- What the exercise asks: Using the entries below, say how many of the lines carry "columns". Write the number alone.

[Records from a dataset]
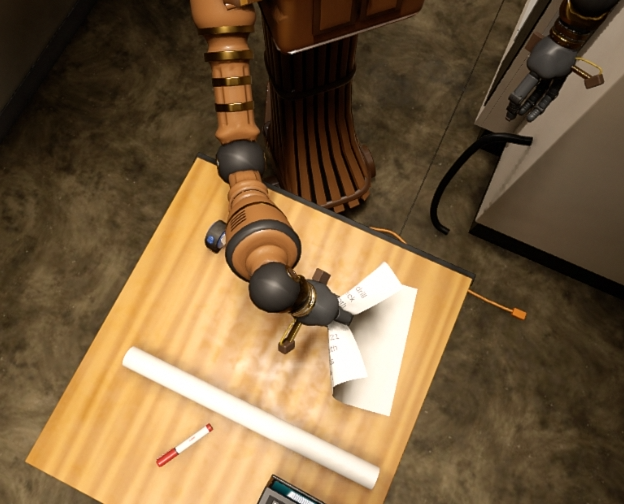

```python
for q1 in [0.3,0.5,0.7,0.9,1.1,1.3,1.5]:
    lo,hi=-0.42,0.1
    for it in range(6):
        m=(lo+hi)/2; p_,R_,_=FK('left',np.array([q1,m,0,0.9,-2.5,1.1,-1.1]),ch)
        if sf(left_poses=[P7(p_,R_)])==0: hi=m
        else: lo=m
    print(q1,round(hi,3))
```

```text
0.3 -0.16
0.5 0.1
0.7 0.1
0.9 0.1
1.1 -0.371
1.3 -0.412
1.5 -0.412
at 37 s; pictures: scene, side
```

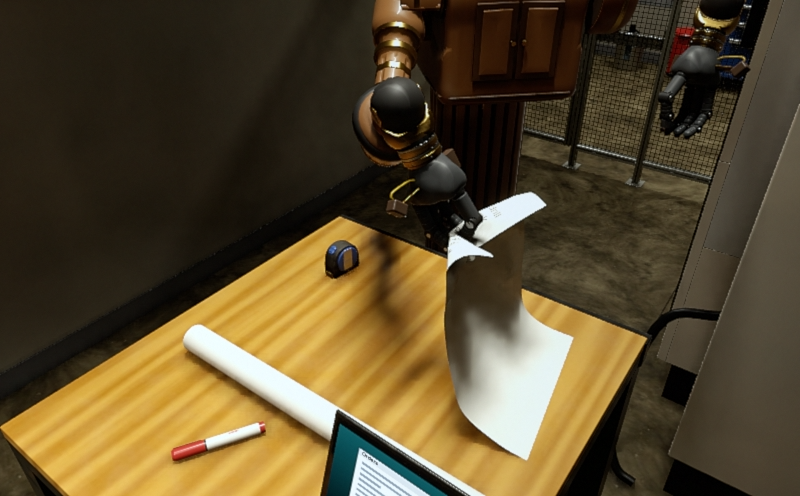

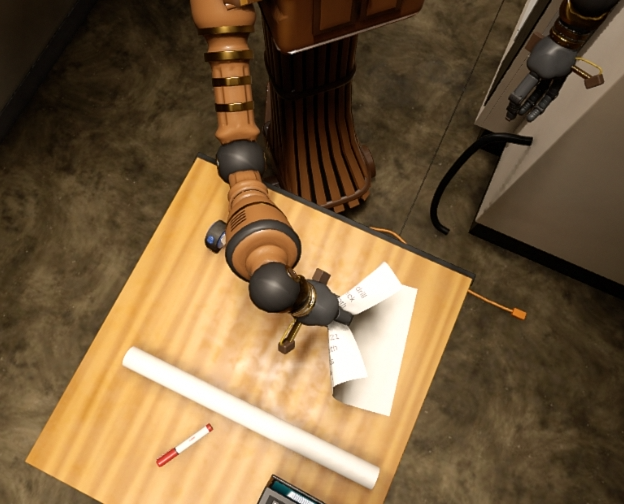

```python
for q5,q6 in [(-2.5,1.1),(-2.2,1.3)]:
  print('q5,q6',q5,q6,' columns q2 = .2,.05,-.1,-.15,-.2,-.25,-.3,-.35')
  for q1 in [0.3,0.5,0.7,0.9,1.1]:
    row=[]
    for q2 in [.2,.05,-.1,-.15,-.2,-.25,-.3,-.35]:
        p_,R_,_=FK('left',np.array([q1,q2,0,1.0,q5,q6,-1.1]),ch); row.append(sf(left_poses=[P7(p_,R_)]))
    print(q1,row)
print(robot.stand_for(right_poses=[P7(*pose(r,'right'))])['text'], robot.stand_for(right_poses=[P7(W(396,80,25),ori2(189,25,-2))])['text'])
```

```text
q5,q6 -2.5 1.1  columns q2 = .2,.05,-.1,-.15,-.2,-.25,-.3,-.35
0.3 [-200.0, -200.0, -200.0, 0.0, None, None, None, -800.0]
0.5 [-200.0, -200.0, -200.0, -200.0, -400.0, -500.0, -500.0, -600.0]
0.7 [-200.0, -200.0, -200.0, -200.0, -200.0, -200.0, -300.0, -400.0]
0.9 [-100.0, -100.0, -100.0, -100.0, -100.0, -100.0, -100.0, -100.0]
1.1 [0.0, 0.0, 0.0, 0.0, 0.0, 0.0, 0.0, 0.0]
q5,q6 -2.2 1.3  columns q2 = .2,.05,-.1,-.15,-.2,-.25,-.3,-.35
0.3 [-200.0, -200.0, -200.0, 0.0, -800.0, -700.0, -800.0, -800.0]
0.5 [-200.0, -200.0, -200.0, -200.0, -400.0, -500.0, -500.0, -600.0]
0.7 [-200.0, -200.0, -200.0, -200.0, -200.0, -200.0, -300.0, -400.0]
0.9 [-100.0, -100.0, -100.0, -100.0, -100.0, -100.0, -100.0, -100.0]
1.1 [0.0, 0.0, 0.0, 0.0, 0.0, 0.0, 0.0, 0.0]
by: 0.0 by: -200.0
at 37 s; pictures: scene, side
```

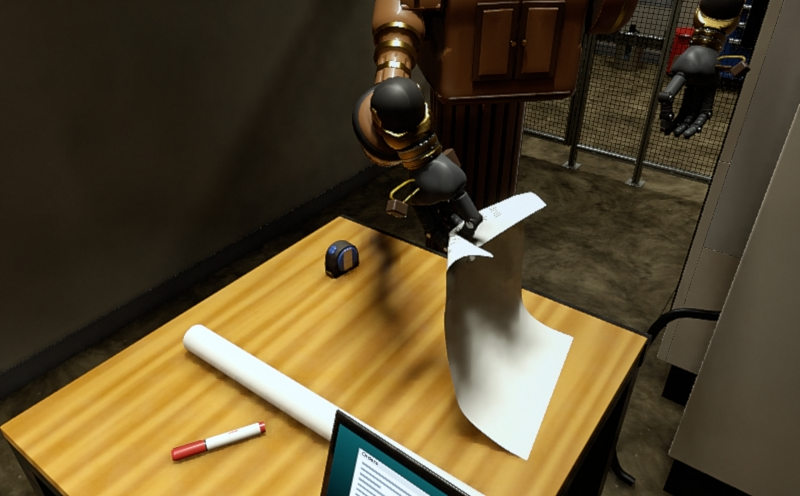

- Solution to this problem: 3